Les fédérés, surpris et tournés, n’avaient opposé presque aucune résistance. Les jours précédents, on avait beaucoup parlé d’une seconde ligne de fortifications volantes à établir, formant place d’armes, dans le triangle du Trocadéro, de la place d’Eylau, de l’Arc-de-Triomphe et de la place Wagram. Si des travaux sérieux eussent été exécutés conformément à ce plan, l’envahisseur était certainement arrêté et devait recommencer un siège à nouveaux frais. Malheureusement rien n’avait été fait ou peu de chose. La ville s’ouvrait, béante et désarmée, aux capitulards et aux vaincus de Metz et de Sedan, qui allaient se venger sur elle de leurs humiliations et de leur honte.

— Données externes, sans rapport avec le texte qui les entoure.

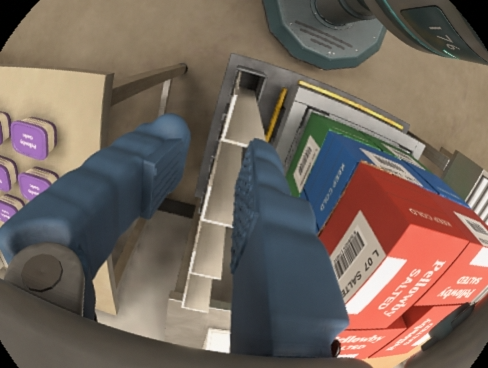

Certes, en ce beau dimanche de Mai, Paris populaire et révolutionnaire ne se doutait guère que ses derniers jours étaient venus. L’après-midi, il y avait eu fête au Jardin des Tuileries, concert monstre au bénéfice des orphelins et des veuves de la Commune où Agar, de la Comédie-Française et Bordas, la chanteuse aimée avaient fait pleurer et vibrer la foule. À l’issue, un officier d’état-major montant sur l’estrade avait dit : « Citoyens, M. Thiers avait promis d’entrer hier dans Paris ; M. Thiers n’est pas entré ; il n’entrera pas. Je vous convie pour dimanche prochain, ici, à la même place, à notre grand concert au profit des veuves et des orphelins ». La nuit tombée, la vie comme de coutume ruisselait aux boulevards ; les théâtres regorgeaient de spectateurs.

À l’Hôtel de Ville, la Commune siégeait ; elle jugeait Cluseret ; majorité et minorité étaient là. Vallès présidait et Miot requérait examinant dans le détail le rôle de l’accusé aux États-Unis et en Irlande. À 7 heures, elle ignorait tout encore quand arriva Billioray. Il interrompt l’orateur, Vermorel, à ce moment, demande la formation du Comité secret et lit le télégramme qu’il vient de recevoir à la permanence du Comité de Salut public : « Dombrowski à Guerre et Comité de Salut public. Les Versaillais sont entrés par la porte de Saint-Cloud. Je prends des dispositions pour les repousser. Si vous pouvez m’envoyer des renforts, je réponds de tout ». Les renforts sont envoyés, ajoute Billioray ; le Comité de Salut public veille. Ce fut tout et la discussion reprit sur les hauts faits et sur les méfaits de Cluseret aux États-Unis et en Irlande. À 8 heures, Vallès levait la séance, comme si aucun événement extraordinaire ne se fut passé.